As I pointed out earlier, he is also expected to win the Stanley Cup, be crowned Miss America and gain the Triple Crown by several lengths in each race.
And over in Pasadena he was just selected Tournament of Roses Queen...
Hahaha. You win the “awesome award” :) Very funny stuff. Expect a LOT OF THIS kind of humor in the days to come. I posted something like it on my blog.
WOW Isn’t dear leader special!!!!
In related news, obama has been nominated for:
* The Cy Young award
* Oscar
* Grammy
* Golden Globe
He won the Cy Young also...for both leagues!!!
Too funny...........So far, CNN and NY Daily News polls both show that most people think he should not receive a Nobel Prize.
And he wins Academy Award for his movie “Brokeback Obama”.
That is FUNNY!!!
Did my wife just inform me Mr Oh has won the Nobel Peace prize?
He is also expected to take home the prestigious Pritzker Architecture Prize and Time Magazine’s Man of the Current and Past Four Millennia. In fact, Time has announced that it will no longer name a person of the year or of the millennium, because no one could compare with Obama.
He’s also jumped to #1 in my office “Who’s the Anti-Christ” pool.
Unfortunately, absurd as they are, all these statements are reflections of our new “adjusted” reality.
I posted the below earlier in the year—here’s a new verse to add to it:
(Sung to the tune of If I Only Had a Brain)
Oh, my fame has now gone global-
I’ve finally won the Nobel
for all the things I do.
and, now, in an all-time first:
Michelle’s been crowned Miss Universe!
If you only had a clue.
People swoon when I have spoken.
Im much more than a token,
Im clean and articulate, too.
Ill look tall and trim and dapper
as I lead you down the crapper
If you only had a clue.
Oh, the media had folks thinkin
Id be another Lincoln-
What awesome things Id do!
But these days the press is squirmin
cause Im more like Pee Wee Herman.
If you only had a clue.
Capitalisms what Im hatin
and Im sick and tired of waitin
for its heyday to be through.
So Ill take my team of wankers
and Ill sic em on the bankers
If you only had a clue.
Reverend Wrights the guy I follow,
my denials all were hollow-
Not a single one was true.
I act serious and wonk-y
as I stick it to the honkies
If you only had a clue.
I think Islams fine and dandy-
My election came in handy
for Iranand Syria, too.
Now their muscles theyll be flexin
cause you voted by complexion
If you only had a clue.
Oh, Michelles a chic trendsetter-
She clearly is your better.
A Princeton graduate, too.
But you crackers best not test her-
cause she morphs into Aunt Esther!
If you only had a clue
I put a garden in my backyard,
And made fun of some retards,
and picked my Final Four, too.
Dee-doo-de-doo-de-doo-doo
Im on 60 Minutes laughin
as the economy is crashin
If you only had a clue.
Now Im fixin and Im changin,
And busy re-arrangin.
I have no need for you.
If you whine that Im appalling
Ill have ACORN come a calling
If you only had a clue.
Ive no intent of stoppin
Im gonna keep you hoppin-
My reign youre going to rue
Youll be wishin I was Carter!
Youll be wishin youd been smarter!
If you only had a clue.
I nominate him “Queen of the Night”.
North Pole.

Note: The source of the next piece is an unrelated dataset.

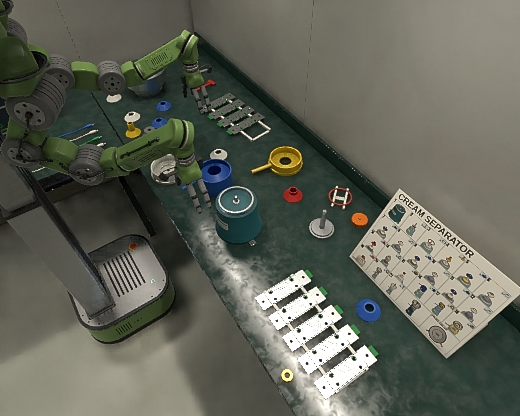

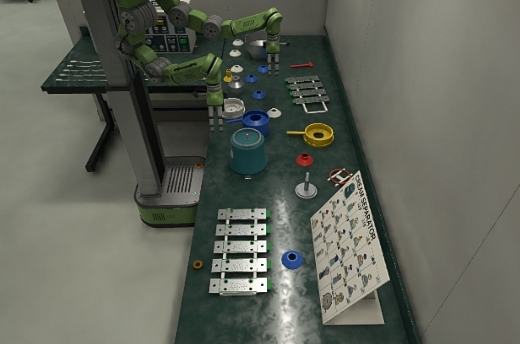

The real Santa and Mrs. Clause received eviction notice today and have been ordered to vacate the North Pole immediately so that the newly appointed Barack and Michelle Obama can begin serving immediately as the new (and improved) Santa and Mrs. Clause. The drastic move became necessary as the former Santa and Mrs. Clause continually asserted that Barack and Michelle could not possibly become Santa because of his Muslim religion. However, that notion was dismissed by the Presiding Majority Elf Leader, Nancy Pelosi, calling the former Santa and Mrs. Clause "artificial snow". "As the holiday season approaches, it was imperative to make this change quickly or face certain catastrophe in the upcoming holiday season. Imagine all the children of the world not receiving their toys because Barack and Michelle could not do their duly appointed job of being all things to all people."
Rudolph was not available for comment, but Donner and Blitzen were overheard while enjoying a carrot snack in the barn that plans were being made for a local protest amongst the former Santa and Mrs. Clause supporters. They were referring to the protest as a "Hot Chocolate Party" in reference to the time the Abominable Snowman once tried to take over, but was promptly brought down by an onslaught of angry elves hurling hot chocolate in his face. Those same elves are said to be just as angry at this latest usurping of the rightful Santa's position. Expect angry mobs and manufactured protests to ensue at the North Pole over the next several weeks.